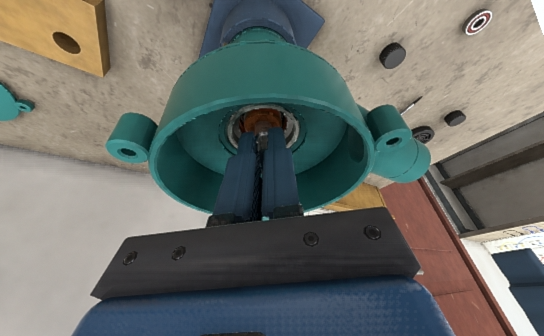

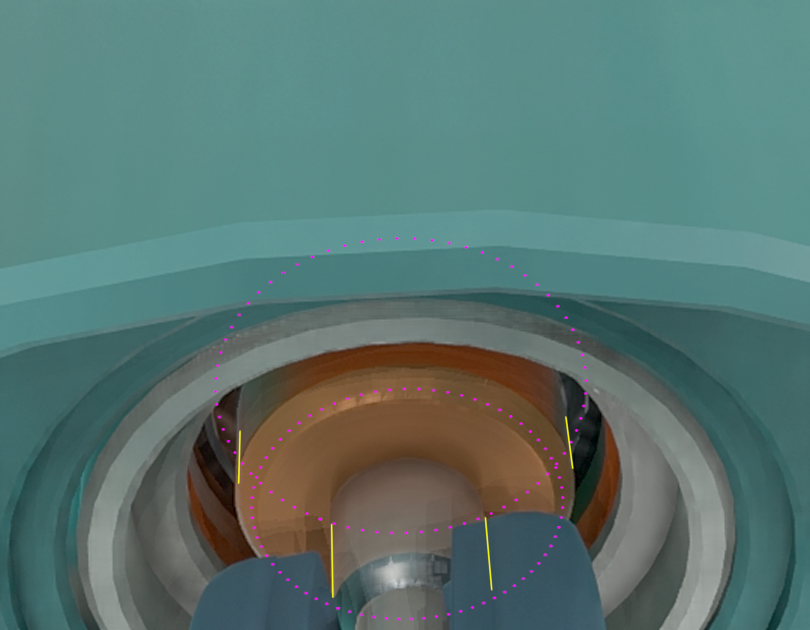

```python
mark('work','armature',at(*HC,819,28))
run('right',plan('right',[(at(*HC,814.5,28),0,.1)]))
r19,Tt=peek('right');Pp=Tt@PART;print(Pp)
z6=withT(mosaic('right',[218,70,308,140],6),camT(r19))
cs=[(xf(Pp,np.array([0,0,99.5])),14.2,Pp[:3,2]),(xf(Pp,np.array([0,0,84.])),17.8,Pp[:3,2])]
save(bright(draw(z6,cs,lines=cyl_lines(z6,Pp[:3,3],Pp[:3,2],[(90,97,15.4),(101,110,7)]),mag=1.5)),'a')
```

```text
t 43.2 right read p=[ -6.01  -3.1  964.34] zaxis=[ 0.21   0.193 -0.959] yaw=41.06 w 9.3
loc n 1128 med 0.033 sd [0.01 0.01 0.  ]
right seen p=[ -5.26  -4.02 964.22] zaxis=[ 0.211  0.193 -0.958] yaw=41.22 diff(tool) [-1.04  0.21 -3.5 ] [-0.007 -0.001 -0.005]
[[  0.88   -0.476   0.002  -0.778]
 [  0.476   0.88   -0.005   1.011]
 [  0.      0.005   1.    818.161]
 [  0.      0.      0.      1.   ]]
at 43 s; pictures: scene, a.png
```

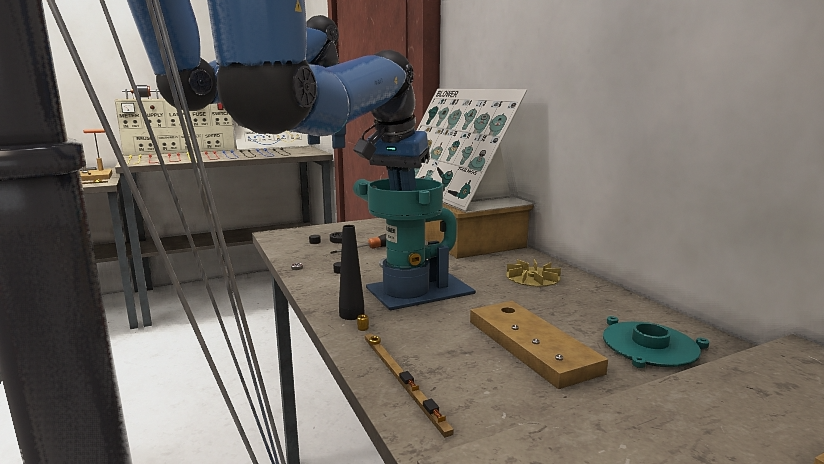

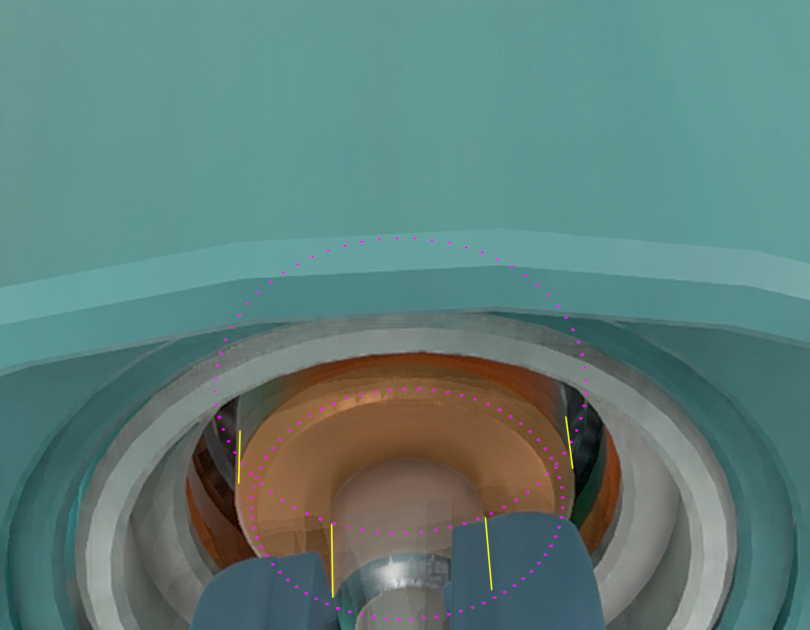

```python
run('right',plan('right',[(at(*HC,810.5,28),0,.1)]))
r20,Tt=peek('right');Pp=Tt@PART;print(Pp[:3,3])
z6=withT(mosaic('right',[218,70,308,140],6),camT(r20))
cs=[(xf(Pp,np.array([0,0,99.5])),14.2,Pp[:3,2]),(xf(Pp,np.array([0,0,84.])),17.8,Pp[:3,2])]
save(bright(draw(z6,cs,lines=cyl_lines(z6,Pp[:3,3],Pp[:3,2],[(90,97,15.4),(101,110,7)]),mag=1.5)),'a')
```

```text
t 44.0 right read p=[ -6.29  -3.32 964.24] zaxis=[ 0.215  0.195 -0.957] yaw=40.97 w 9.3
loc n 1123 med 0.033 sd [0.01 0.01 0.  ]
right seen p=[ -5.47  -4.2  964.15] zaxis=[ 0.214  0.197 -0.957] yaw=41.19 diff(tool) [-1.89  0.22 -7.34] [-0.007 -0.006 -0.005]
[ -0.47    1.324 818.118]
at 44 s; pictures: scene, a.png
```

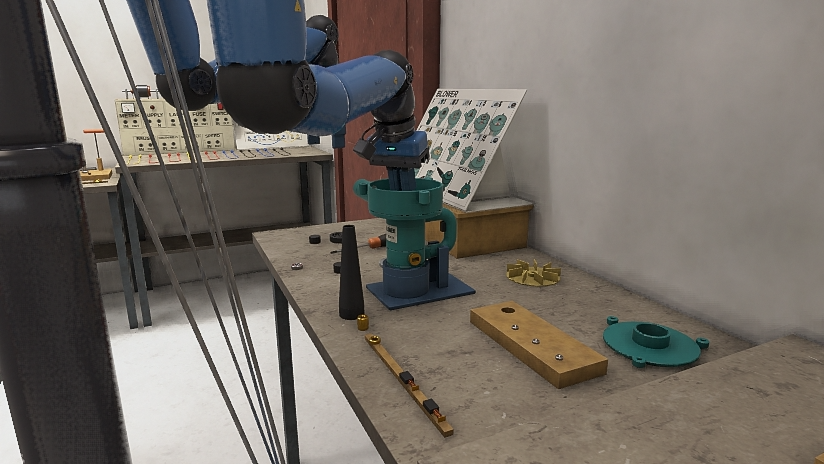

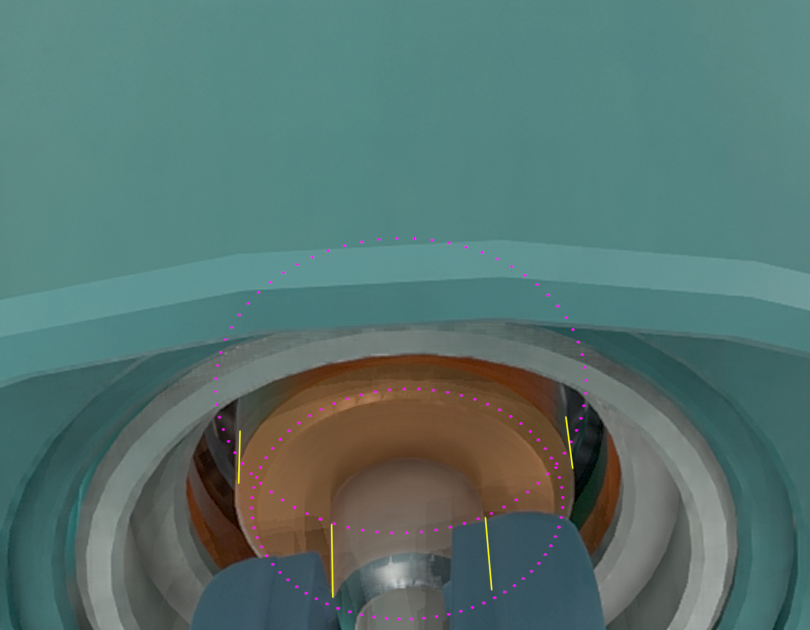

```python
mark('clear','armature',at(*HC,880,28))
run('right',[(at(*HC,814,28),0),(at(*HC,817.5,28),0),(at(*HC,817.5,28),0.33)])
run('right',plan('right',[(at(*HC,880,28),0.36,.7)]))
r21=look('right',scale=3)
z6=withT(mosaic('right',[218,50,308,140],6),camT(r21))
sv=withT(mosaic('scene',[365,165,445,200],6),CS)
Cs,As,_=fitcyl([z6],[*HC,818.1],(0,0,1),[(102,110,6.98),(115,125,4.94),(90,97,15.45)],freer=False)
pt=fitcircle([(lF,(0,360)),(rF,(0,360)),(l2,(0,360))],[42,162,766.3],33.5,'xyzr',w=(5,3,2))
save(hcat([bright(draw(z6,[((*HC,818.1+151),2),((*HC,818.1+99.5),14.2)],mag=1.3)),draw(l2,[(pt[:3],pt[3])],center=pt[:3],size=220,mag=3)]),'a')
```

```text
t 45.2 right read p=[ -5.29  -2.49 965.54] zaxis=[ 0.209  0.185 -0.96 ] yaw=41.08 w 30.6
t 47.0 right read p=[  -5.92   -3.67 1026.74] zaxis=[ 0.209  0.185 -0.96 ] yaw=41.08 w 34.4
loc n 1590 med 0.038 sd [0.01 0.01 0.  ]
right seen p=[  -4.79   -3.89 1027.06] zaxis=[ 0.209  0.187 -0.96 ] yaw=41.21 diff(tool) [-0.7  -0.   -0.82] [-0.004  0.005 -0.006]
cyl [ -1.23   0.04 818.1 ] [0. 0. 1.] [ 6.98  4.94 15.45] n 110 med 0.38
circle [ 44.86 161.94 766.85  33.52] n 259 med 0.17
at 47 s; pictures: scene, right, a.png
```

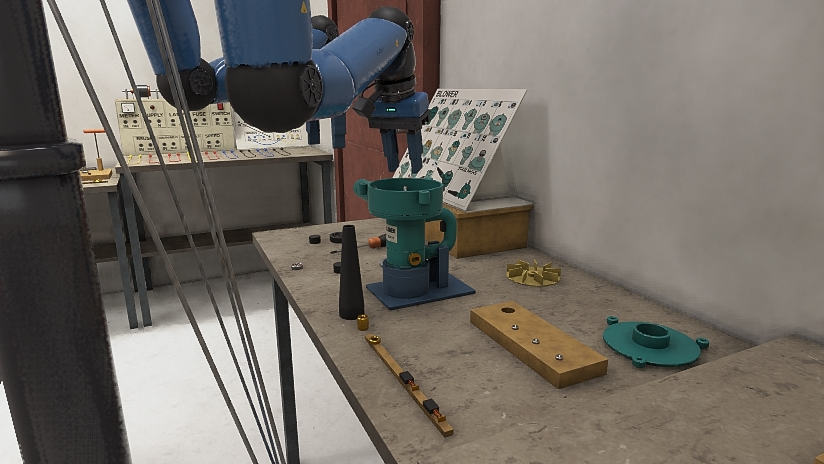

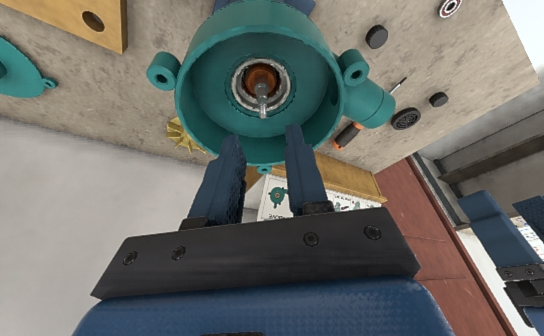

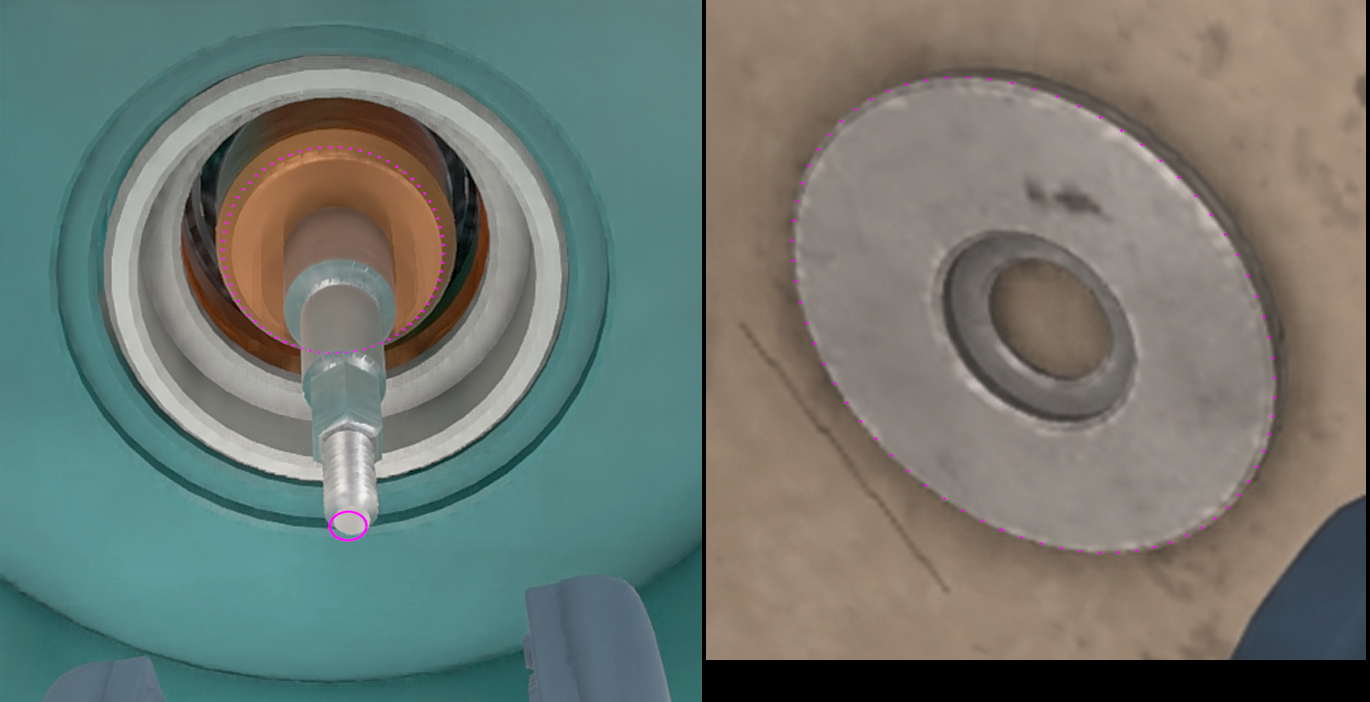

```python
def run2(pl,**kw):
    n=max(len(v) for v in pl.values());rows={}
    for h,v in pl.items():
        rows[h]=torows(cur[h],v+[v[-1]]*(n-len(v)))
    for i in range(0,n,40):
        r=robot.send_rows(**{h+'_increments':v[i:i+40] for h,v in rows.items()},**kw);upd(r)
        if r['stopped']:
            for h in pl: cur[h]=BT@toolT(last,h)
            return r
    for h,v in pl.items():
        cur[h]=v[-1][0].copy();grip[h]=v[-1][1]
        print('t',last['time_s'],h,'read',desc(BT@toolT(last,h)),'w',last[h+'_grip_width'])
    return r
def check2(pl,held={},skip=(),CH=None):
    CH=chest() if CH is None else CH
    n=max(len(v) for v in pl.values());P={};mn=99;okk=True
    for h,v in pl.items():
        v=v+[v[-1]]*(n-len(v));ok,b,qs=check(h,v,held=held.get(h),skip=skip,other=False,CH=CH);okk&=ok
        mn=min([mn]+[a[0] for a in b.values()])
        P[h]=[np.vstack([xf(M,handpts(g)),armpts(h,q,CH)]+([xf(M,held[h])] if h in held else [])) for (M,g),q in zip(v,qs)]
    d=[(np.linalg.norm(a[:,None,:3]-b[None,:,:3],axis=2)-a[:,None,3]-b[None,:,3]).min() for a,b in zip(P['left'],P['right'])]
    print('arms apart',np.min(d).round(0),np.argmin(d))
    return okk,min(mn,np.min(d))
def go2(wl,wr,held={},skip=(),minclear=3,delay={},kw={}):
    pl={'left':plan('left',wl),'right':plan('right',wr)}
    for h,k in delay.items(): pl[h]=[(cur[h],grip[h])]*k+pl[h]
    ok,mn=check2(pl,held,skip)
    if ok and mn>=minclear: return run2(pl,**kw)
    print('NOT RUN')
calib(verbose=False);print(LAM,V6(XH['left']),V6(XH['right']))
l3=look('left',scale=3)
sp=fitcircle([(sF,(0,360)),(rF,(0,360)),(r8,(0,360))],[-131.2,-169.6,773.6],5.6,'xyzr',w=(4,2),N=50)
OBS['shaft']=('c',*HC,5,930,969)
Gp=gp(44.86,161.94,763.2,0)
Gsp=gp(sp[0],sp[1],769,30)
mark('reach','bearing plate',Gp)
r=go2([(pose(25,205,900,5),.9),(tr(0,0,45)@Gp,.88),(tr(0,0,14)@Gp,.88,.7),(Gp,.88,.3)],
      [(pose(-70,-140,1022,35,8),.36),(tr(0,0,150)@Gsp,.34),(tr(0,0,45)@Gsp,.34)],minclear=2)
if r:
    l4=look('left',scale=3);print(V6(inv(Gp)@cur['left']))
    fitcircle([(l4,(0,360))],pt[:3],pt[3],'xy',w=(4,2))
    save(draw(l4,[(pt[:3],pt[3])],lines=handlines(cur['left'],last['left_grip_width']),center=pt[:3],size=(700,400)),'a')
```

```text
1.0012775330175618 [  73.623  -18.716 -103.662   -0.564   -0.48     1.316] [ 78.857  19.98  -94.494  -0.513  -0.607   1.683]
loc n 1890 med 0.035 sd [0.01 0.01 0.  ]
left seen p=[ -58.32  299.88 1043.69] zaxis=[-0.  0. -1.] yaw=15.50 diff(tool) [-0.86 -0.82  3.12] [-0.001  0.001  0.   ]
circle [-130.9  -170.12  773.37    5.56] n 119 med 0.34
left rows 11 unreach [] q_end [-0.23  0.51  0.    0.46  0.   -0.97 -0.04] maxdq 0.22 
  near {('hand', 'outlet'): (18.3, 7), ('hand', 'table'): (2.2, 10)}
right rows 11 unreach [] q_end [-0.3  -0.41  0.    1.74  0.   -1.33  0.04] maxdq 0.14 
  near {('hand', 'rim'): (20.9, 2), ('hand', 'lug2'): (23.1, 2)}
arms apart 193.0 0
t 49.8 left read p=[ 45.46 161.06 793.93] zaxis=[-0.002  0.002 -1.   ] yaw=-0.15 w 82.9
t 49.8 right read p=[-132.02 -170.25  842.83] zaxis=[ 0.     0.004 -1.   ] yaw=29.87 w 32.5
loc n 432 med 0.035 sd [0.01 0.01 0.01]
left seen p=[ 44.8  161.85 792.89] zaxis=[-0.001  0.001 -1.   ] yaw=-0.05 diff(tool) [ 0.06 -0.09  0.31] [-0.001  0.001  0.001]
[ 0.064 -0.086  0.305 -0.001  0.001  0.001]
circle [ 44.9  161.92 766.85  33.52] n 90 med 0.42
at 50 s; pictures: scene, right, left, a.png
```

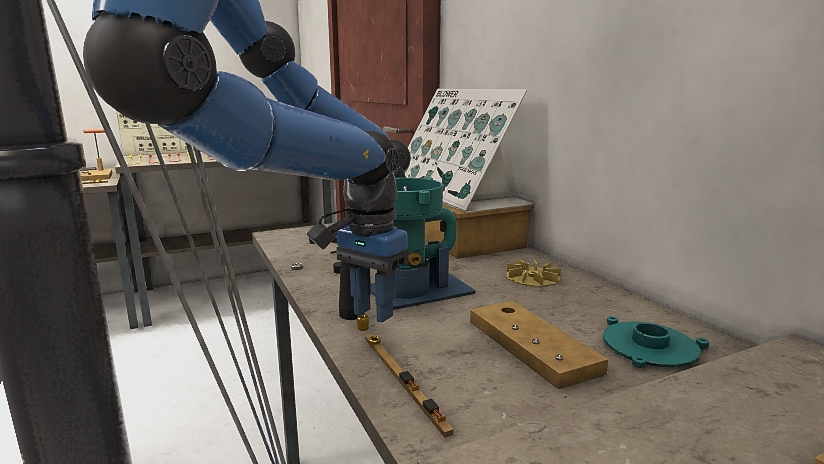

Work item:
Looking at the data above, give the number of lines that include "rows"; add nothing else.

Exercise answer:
5